而且就像我们之前讲过的大宁都司一样,辽东都司治下的城市,除了辽阳曾在洪武年间短暂的设置府县外,辽东都司的各个城市都是属于军事编制的“卫”。因此可以说,明代的整个辽东地区,只能算是依附在山东之下的一片军管区域。
▲辽东都司辖区
辽东地区之所以在明代行政区划上这么没有排面,倒并非是因为这一地区不受重视,相反,明朝认为辽东都司 “辽亡则京师未得安枕卧也”,甚至“故其离合,实关乎中国之盛衰焉”。
但是另一个简单,却又容易被忽视的问题是,一个地区的重要程度,和这个地区的经济条件和社会发展并没有直接关系。明朝之所以选择设立辽东都司,来管理辽东和辽西,正是出于在资源有限的情况下,能够尽可能将资源优先于军事的举措。
▲辽东被明朝视为保护首都的战略要地
深挖明朝辽东都司的根源问题,其实可以归结为两点,那就是辽东都司的农业和人口。

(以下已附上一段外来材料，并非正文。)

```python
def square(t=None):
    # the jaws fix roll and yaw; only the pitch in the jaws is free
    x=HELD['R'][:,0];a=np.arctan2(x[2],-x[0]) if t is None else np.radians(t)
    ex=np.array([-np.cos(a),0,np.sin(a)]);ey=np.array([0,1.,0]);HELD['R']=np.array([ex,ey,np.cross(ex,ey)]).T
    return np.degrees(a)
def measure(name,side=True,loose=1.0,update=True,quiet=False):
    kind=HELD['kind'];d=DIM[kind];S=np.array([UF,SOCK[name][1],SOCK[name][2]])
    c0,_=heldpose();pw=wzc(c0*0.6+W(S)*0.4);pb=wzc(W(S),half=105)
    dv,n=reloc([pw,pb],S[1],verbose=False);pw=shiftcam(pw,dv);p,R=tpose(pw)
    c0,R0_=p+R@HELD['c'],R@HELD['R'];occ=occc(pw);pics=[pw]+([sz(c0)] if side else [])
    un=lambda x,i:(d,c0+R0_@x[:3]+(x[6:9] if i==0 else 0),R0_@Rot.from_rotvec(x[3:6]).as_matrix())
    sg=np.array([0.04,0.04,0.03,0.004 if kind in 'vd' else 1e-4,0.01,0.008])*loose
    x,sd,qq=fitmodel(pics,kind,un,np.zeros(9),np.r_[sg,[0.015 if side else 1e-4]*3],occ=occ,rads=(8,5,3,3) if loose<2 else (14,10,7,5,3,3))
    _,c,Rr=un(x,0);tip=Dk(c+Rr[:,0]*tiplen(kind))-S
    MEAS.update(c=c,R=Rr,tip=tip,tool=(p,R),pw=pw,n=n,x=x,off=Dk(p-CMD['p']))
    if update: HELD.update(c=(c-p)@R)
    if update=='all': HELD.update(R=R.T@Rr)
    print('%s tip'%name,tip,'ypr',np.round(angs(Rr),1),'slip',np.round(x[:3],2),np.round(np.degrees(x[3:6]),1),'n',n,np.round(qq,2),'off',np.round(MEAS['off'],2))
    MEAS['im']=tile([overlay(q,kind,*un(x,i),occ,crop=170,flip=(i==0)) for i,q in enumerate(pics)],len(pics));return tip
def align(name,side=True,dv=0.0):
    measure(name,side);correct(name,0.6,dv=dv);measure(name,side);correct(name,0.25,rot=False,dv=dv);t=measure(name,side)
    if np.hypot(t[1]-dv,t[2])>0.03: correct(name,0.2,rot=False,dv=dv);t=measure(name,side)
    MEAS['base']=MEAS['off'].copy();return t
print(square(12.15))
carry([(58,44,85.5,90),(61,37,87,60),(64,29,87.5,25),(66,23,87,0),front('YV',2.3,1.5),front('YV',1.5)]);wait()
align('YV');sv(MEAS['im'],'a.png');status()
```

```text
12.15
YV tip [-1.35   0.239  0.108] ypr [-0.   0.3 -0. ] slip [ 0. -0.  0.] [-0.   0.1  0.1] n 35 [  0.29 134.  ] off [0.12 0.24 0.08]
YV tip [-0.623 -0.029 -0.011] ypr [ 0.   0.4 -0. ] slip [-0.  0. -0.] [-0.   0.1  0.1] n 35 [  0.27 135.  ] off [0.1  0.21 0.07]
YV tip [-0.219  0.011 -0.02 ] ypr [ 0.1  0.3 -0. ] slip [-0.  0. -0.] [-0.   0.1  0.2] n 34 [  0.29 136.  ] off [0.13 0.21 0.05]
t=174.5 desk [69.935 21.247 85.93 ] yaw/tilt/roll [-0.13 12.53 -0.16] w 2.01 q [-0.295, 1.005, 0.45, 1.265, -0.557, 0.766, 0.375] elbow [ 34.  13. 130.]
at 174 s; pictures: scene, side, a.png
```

首先说农业的问题,虽然现在的东北已经成为了中国的重要农业产地。但是在明代,受制于当时辽东都司辖区的气候和地理条件,可并不适合于农业生产,甚至仅靠当地都无法实现自给自足。
▲明代农业生产
比如今天作为东北水稻重要产地的辽河平原,在明代受限于技术和人口,绝大多数地区不仅没有被开发为农田,甚至还是当时将辽东都司辖区分割为辽西和辽东的辽泽。
不过明代的这个辽泽并非是大型湖泊,而是“地下多水患……四望无烟,惟芦苇萧萧耳”,类似于红军过草地时所经过的草甸沼泽。这一地区不仅需要进行大规模排水作业,而且大量死水还会成为滋生蚊虫的温床。
▲草甸沼泽
刨除辽河平原,明代辽东地区的平原农业,主要集中在距离河北地区更近,且易于开发的辽西走廊、辽河平原和丘陵之间的过渡地带和辽东的丘陵地区。正如之前多篇文章所说,明代的卫所兵制,本身对农耕经济的极强绑定,这使得明代辽东都司的卫所,主要也都集中在这些地区。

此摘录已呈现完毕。